Le dernier coup de marteau di Alix Delaporte è un piccolo film fatto di emozioni. Dopo Angele e Tony la giovane regista francese torna a raccontarci un piccolo dramma di provincia. Protagonista è Victor, quattordici anni, promessa del calcio, che vive con la giovane madre gravemente malata. Ben poco sa del padre, se non che è un noto direttore d’orchestra. Il suo passaggio in città per dirigere la sesta sinfonia di Mahler sarà l’occasione per vederlo, incontrarlo e…
La Delaporte abbandona la ventosa e cupa Normandia di Angele e Tony e si sposta sulla costa opposta, nella soleggiata Camargue, a Montpellier, terra ricca di colori e profumi. Come il film d’esordio, anche questo secondo lungometraggio risente del clima della zona. Se infatti in Angele e Tony i toni della regia erano algidi e rarefatti nel trattamento e nella trasmissione delle emozioni, in Le dernier coup de marteau tutto si fa più empatico, caloroso, sia tra i personaggi che nel coinvolgimento degli spettatori. Allo stesso tempo mantiene però la medesima coppia di attori protagonisti: Clotilde Hesme e Grégory Gadebois, miglior attrice e miglior attore esordienti ai premi Cesar 2012.
Con passaggi che ricordano il più enfatico cinema sociale dei fratelli Dardenne, il racconto di Le dernier coup de marteau è calibrato in ogni risvolto, causa ed effetto, con le sequenze giuste al momento giusto (si pensi ad esempio al tuffo in acqua in cui la protagonista perde la parrucca o quando il figlio abbandona in mare lo scooter appena ricevuto in regalo). Ogni sequenza, frutto anche del buon montaggio e di una colonna sonora complice, è perfetto ingranaggio di una creazione che punta ad emozionare lo spettatore.
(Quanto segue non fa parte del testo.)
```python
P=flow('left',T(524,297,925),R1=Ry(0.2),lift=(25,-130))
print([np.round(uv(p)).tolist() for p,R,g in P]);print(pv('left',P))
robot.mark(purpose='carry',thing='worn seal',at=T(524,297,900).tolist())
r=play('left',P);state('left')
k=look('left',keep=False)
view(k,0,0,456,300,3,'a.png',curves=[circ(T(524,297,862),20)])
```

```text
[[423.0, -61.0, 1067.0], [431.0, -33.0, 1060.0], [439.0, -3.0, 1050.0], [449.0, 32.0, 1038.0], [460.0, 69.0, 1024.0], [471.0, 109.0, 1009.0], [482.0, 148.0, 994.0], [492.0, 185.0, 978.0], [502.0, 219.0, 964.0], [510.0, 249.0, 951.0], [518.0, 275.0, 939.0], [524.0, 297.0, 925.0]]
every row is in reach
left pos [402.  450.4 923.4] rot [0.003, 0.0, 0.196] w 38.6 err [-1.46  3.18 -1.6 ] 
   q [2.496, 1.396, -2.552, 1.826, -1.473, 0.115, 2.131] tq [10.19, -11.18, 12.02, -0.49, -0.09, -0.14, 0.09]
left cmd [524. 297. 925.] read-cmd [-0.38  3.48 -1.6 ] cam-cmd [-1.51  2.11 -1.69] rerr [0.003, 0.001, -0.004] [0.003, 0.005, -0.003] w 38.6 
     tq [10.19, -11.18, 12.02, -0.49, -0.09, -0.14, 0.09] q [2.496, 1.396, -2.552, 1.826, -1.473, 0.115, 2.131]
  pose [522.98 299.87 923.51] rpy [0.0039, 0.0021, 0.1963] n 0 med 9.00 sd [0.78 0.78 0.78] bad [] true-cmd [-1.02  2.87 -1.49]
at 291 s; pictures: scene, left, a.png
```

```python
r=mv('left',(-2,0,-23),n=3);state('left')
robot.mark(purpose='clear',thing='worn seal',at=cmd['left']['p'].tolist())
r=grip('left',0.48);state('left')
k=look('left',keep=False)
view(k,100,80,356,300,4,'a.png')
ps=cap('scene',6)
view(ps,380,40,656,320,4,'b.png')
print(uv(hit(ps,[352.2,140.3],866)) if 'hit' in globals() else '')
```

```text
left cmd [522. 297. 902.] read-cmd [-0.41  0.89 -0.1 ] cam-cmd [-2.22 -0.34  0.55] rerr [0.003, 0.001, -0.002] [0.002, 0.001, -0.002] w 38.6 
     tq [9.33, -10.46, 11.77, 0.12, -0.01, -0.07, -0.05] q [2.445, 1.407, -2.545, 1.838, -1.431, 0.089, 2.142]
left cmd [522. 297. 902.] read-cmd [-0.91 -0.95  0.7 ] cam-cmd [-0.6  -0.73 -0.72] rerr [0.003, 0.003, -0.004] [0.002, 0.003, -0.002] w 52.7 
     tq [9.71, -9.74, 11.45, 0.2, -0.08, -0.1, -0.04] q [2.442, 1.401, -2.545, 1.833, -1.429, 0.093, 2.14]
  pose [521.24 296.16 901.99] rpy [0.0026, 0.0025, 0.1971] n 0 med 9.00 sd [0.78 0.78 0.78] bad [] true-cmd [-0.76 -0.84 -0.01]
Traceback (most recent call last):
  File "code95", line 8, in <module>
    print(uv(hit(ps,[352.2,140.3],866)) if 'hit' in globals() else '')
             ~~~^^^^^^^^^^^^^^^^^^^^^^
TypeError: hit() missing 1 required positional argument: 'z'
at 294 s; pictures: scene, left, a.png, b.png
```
Al suo secondo film, quindi, la Delaporte, attenta osservatrice dei sentimenti umani e amante dei personaggi che descrive e dirige, dimostra di essere cresciuta, maturata. Il cerchio dei characters si amplia dai basilari tre (madre, padre e figlio) ad altri di contorno che contribuiscono, con efficaci, delicati e brevi interventi, ad accentuare la compiutezza di un film intimo e timido, che procede per sottrazione, in controcanto col gigantismo che caratterizzava le sinfonie composte da Mahler e dirette dal personaggio di Samuel Rovinski.